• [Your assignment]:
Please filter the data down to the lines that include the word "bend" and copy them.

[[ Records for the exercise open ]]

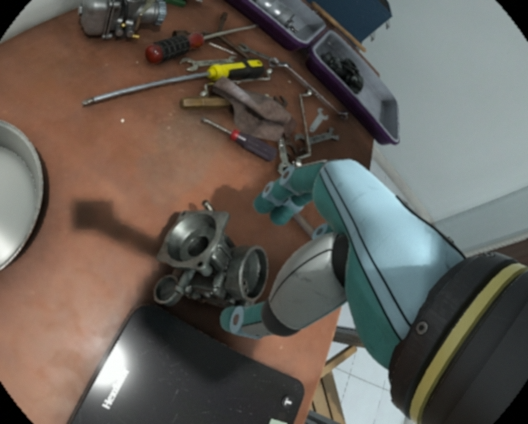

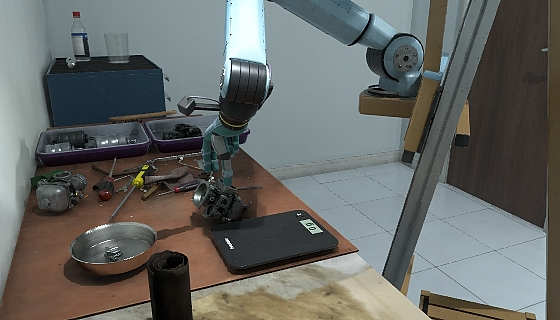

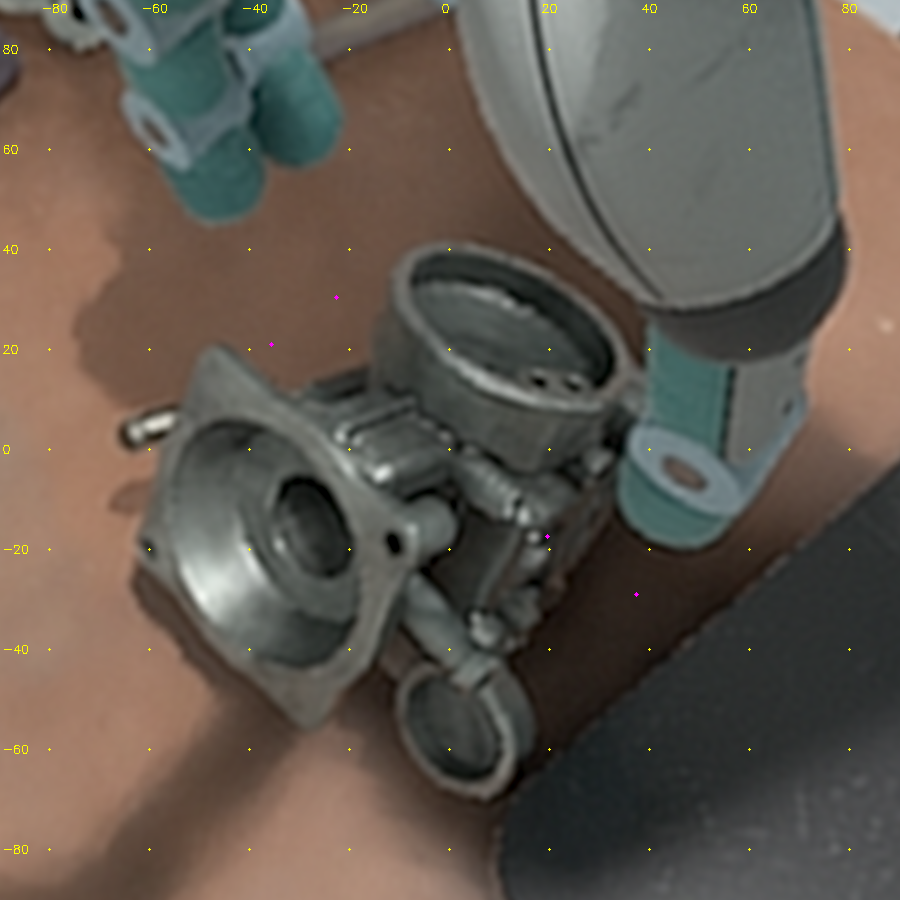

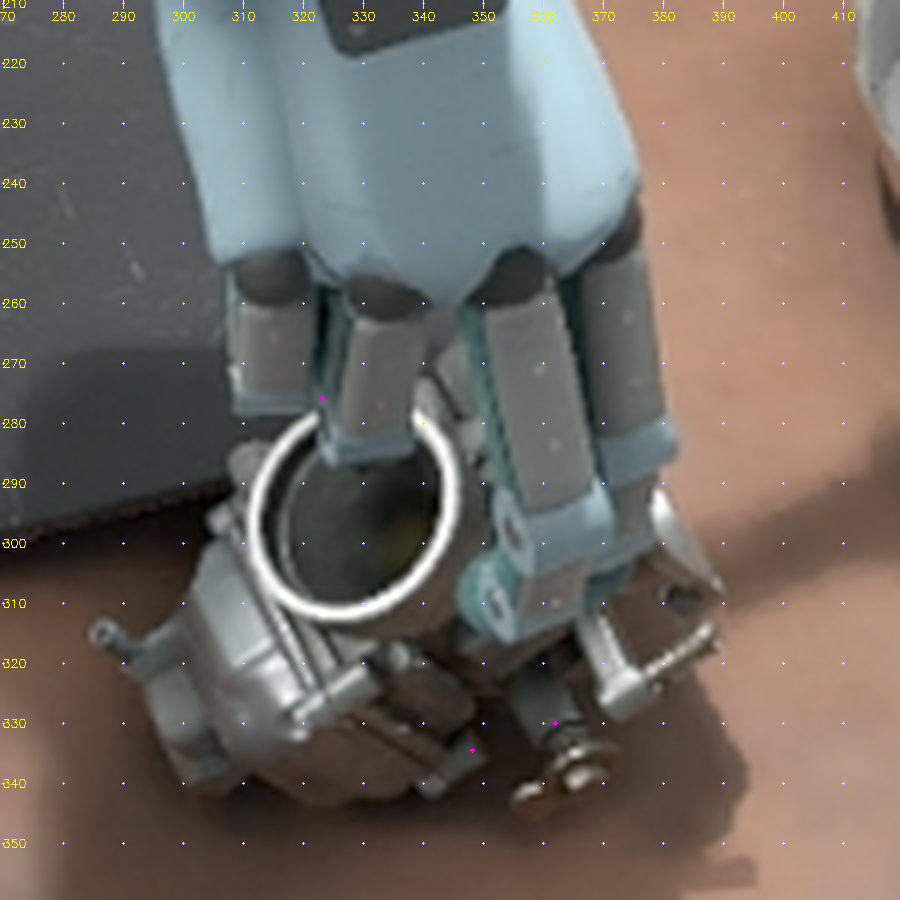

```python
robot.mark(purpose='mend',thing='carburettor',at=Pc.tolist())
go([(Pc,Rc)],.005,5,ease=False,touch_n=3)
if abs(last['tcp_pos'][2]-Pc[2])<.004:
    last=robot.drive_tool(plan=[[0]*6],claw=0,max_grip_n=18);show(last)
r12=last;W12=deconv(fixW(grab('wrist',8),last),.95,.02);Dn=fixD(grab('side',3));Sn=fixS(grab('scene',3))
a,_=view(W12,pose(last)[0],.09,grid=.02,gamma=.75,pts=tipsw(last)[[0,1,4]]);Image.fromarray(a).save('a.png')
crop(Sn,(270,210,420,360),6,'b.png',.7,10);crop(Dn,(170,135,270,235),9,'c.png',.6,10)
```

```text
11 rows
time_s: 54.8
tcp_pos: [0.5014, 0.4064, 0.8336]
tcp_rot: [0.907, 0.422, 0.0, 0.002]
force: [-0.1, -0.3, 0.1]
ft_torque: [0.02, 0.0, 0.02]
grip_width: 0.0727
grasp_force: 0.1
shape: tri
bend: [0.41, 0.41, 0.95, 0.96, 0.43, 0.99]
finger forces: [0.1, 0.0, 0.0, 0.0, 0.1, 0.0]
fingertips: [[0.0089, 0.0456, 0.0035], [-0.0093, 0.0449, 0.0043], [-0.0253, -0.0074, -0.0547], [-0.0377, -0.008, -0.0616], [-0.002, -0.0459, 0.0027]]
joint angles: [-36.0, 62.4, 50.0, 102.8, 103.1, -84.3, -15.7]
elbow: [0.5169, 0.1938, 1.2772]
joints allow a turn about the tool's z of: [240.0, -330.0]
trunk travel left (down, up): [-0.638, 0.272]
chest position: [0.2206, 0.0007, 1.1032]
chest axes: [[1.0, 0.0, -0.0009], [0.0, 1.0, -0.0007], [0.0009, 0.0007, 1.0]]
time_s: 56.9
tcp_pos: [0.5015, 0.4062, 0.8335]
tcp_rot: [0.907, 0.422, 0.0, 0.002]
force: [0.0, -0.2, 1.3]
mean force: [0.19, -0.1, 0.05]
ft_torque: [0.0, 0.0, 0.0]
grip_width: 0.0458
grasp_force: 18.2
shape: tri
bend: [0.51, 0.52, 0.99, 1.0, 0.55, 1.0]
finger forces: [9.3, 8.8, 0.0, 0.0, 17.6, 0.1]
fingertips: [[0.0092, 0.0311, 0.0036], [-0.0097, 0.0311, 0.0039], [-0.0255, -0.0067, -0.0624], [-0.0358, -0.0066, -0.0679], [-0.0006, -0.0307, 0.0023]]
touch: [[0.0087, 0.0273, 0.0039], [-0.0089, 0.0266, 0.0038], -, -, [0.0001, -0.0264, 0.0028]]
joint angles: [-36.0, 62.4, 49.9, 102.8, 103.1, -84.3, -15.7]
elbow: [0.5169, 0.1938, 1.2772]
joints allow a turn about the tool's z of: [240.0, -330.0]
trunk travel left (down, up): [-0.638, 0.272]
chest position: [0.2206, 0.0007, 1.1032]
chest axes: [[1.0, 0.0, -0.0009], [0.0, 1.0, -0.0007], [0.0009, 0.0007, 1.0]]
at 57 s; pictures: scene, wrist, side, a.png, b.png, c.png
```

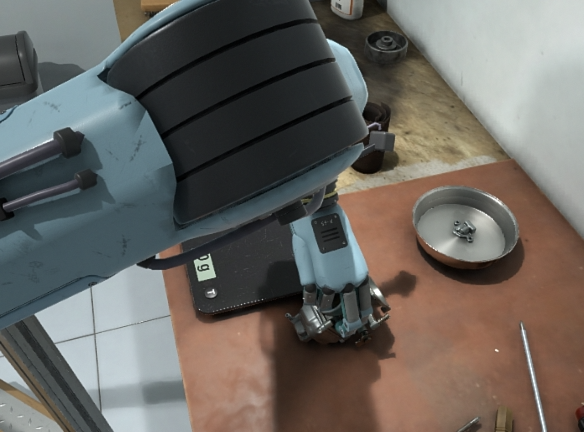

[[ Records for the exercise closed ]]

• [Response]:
bend: [0.41, 0.41, 0.95, 0.96, 0.43, 0.99]
bend: [0.51, 0.52, 0.99, 1.0, 0.55, 1.0]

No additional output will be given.